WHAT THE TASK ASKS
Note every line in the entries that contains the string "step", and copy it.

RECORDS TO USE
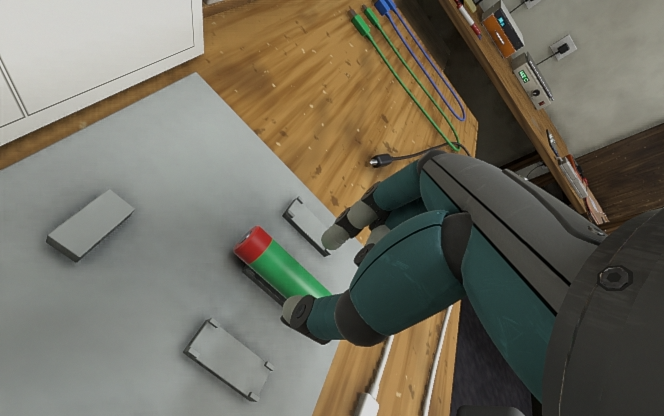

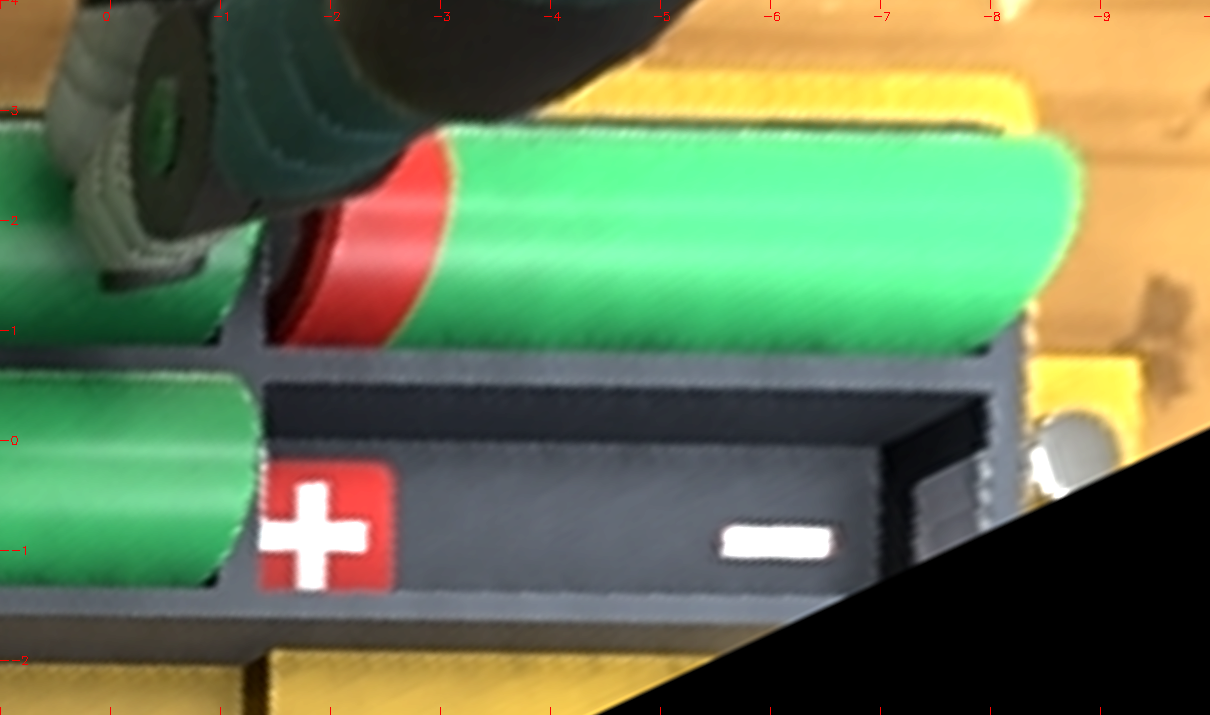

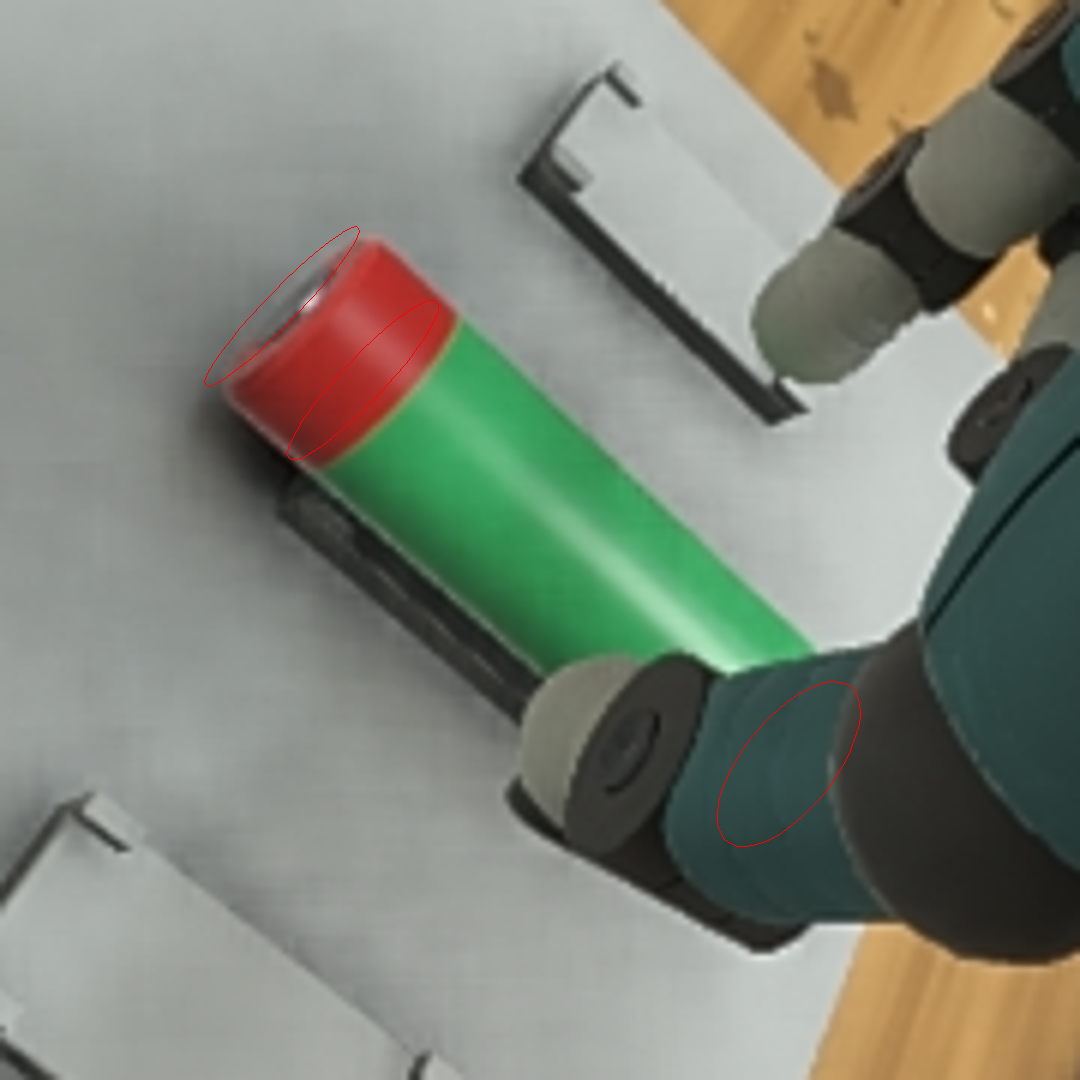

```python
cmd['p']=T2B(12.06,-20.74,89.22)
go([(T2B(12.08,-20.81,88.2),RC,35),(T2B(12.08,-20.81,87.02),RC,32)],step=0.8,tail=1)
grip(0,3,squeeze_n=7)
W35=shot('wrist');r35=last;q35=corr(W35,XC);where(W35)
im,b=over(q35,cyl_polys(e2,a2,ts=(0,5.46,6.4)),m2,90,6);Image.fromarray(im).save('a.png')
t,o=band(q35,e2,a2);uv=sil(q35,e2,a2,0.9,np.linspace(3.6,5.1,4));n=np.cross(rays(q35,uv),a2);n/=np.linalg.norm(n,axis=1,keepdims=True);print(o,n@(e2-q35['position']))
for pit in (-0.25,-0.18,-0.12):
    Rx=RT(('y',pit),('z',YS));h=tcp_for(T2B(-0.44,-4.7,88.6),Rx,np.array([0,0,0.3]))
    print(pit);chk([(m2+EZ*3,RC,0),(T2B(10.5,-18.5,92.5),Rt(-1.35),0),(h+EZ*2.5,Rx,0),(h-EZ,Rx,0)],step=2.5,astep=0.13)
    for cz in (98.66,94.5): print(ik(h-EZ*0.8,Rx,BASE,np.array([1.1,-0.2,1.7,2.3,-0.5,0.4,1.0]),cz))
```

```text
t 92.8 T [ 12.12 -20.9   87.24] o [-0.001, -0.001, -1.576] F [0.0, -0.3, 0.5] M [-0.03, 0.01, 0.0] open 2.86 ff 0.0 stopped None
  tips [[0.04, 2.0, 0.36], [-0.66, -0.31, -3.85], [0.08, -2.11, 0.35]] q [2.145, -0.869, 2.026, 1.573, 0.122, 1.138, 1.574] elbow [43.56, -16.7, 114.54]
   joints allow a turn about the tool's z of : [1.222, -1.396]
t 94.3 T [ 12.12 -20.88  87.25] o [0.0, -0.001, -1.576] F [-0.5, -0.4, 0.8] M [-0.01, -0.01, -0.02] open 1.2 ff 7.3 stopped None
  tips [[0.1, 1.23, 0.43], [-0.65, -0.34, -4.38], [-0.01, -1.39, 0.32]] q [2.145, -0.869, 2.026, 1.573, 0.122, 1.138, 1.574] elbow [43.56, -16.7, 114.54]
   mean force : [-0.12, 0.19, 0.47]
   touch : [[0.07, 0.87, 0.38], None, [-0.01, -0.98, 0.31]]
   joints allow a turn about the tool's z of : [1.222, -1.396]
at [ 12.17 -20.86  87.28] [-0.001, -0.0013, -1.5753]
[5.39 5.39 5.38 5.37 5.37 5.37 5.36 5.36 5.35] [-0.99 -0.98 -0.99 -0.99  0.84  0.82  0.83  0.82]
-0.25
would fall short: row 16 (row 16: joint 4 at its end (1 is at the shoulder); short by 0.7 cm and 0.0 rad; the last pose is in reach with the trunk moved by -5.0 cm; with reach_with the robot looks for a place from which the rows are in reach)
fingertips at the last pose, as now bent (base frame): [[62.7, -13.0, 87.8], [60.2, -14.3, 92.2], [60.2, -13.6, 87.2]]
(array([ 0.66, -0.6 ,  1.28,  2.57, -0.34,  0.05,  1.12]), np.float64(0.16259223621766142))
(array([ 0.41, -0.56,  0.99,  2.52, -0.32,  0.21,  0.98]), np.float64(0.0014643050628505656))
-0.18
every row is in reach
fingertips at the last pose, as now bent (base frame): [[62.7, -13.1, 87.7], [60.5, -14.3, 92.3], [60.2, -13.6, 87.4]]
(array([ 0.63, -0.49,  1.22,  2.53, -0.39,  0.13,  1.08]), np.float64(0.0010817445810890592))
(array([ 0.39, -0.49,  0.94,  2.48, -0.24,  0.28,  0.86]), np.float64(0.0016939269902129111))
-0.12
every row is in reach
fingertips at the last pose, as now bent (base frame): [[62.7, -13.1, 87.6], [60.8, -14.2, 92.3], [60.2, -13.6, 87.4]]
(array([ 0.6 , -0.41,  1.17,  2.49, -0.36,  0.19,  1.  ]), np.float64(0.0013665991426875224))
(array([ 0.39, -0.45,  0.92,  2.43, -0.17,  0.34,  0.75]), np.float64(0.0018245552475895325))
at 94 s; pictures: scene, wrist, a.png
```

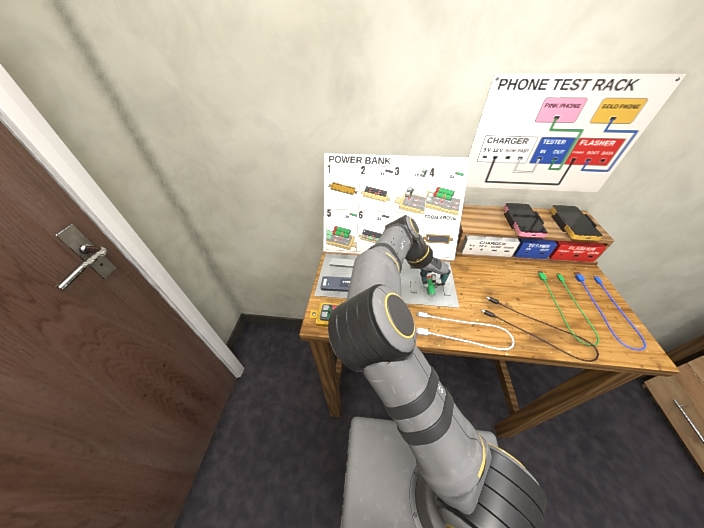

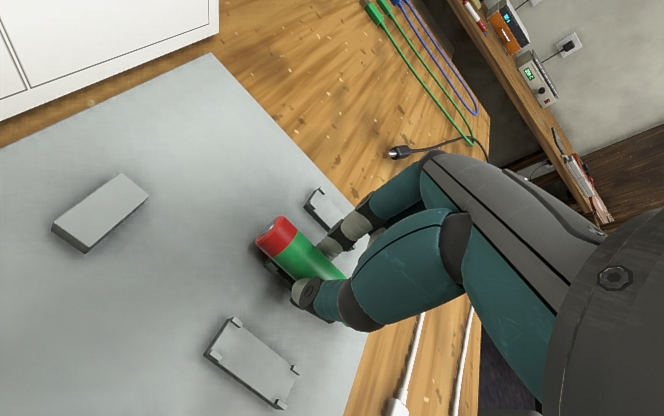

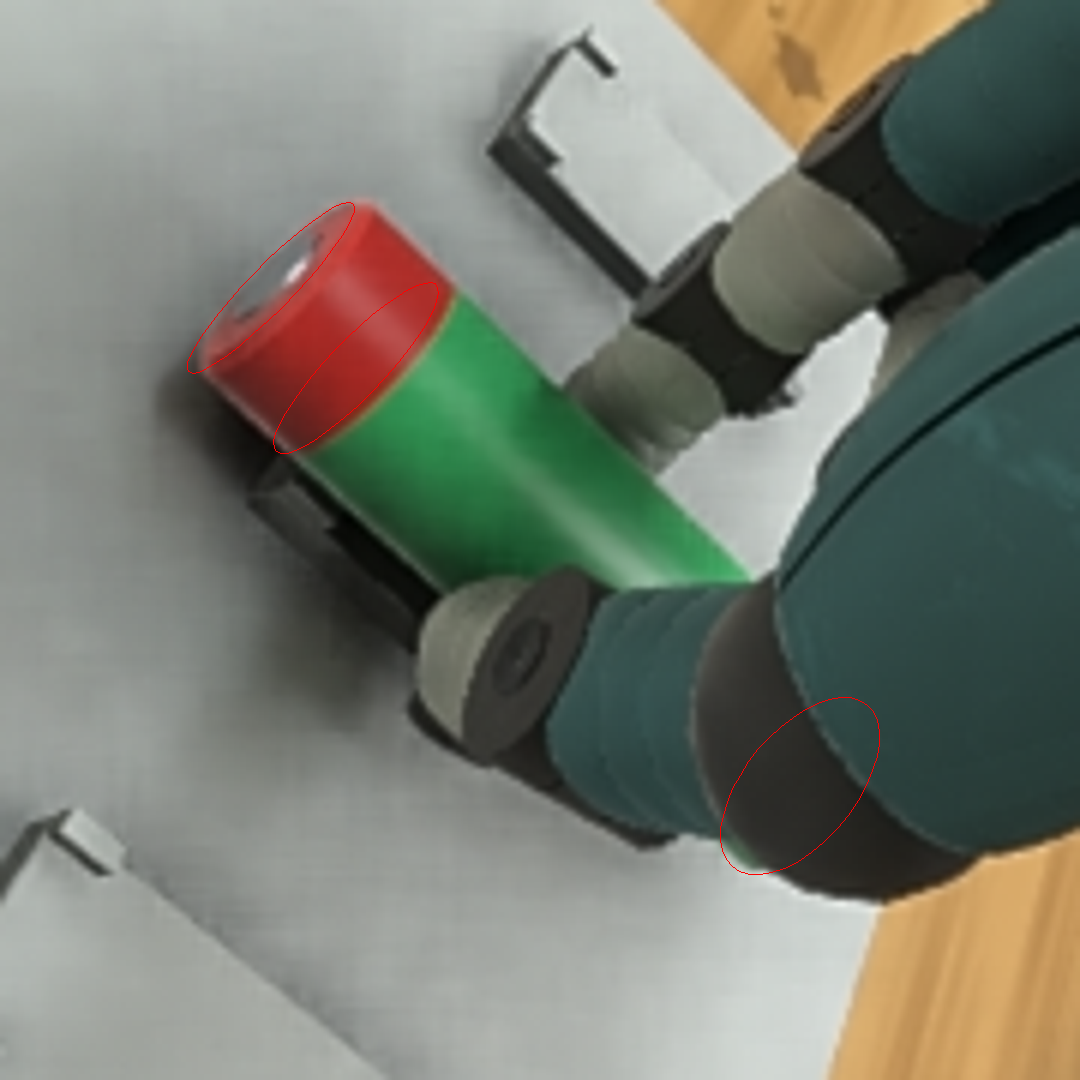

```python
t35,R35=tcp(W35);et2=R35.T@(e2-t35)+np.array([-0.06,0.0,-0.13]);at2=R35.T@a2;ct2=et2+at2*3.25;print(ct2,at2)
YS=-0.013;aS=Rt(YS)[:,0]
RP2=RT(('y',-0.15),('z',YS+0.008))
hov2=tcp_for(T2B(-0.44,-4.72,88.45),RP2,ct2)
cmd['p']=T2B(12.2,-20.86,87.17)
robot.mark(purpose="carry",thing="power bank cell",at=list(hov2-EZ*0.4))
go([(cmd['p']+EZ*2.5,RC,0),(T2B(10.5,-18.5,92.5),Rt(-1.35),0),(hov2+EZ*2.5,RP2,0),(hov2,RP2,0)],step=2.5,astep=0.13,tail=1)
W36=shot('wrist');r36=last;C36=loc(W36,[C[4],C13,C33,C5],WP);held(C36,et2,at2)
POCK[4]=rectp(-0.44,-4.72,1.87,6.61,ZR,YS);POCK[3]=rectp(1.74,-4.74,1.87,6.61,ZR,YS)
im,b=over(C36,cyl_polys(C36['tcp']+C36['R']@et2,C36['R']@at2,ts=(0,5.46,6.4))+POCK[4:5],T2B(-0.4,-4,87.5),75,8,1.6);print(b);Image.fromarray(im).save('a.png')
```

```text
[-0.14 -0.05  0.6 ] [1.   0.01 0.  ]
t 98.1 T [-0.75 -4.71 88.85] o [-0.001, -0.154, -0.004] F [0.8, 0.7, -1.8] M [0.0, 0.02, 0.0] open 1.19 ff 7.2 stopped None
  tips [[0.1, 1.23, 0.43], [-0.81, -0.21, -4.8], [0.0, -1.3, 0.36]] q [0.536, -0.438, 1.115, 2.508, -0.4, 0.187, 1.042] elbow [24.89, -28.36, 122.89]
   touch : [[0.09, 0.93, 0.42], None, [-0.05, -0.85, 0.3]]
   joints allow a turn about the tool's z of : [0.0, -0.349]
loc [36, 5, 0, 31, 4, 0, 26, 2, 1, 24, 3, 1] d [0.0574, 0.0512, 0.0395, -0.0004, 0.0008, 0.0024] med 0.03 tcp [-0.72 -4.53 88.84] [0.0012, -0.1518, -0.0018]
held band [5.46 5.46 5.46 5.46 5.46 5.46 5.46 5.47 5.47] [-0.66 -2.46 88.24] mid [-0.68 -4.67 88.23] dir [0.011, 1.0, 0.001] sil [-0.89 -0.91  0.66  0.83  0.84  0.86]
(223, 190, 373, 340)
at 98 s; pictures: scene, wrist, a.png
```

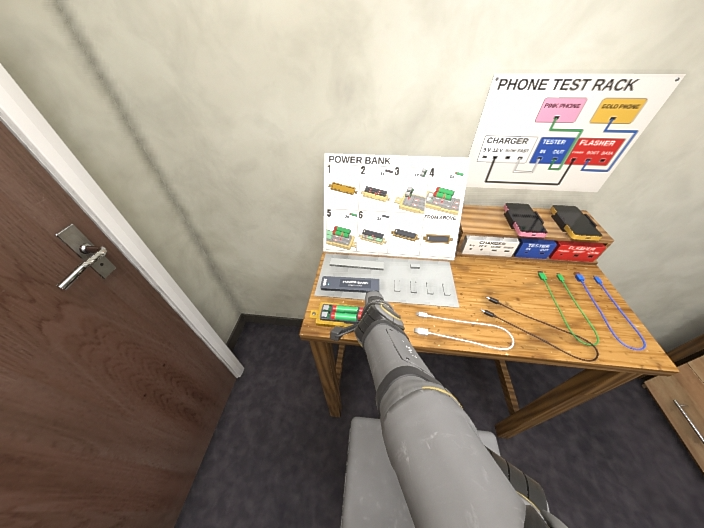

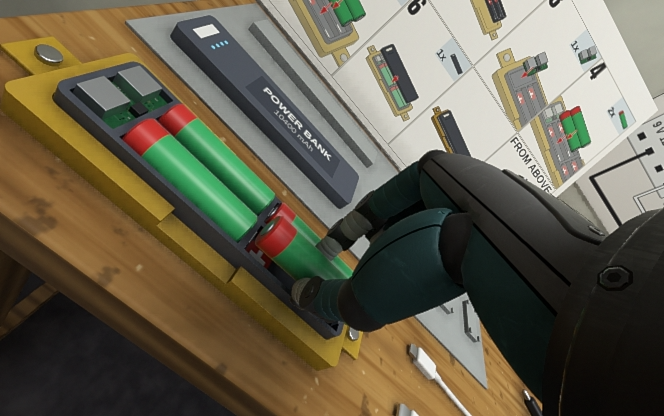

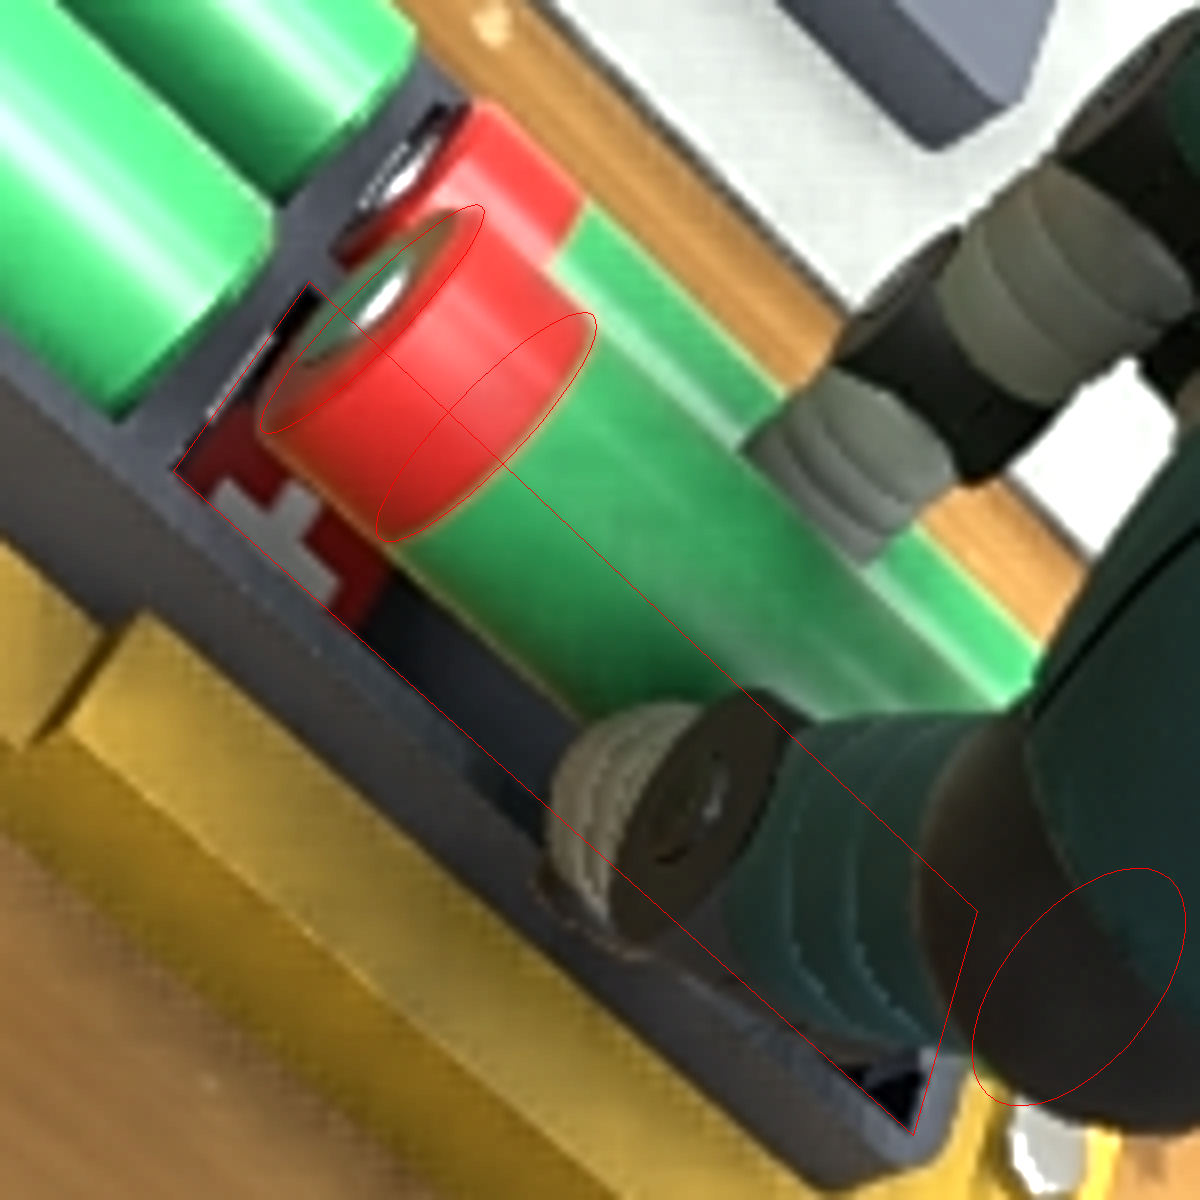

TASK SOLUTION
go([(T2B(12.08,-20.81,88.2),RC,35),(T2B(12.08,-20.81,87.02),RC,32)],step=0.8,tail=1)
    print(pit);chk([(m2+EZ*3,RC,0),(T2B(10.5,-18.5,92.5),Rt(-1.35),0),(h+EZ*2.5,Rx,0),(h-EZ,Rx,0)],step=2.5,astep=0.13)
go([(cmd['p']+EZ*2.5,RC,0),(T2B(10.5,-18.5,92.5),Rt(-1.35),0),(hov2+EZ*2.5,RP2,0),(hov2,RP2,0)],step=2.5,astep=0.13,tail=1)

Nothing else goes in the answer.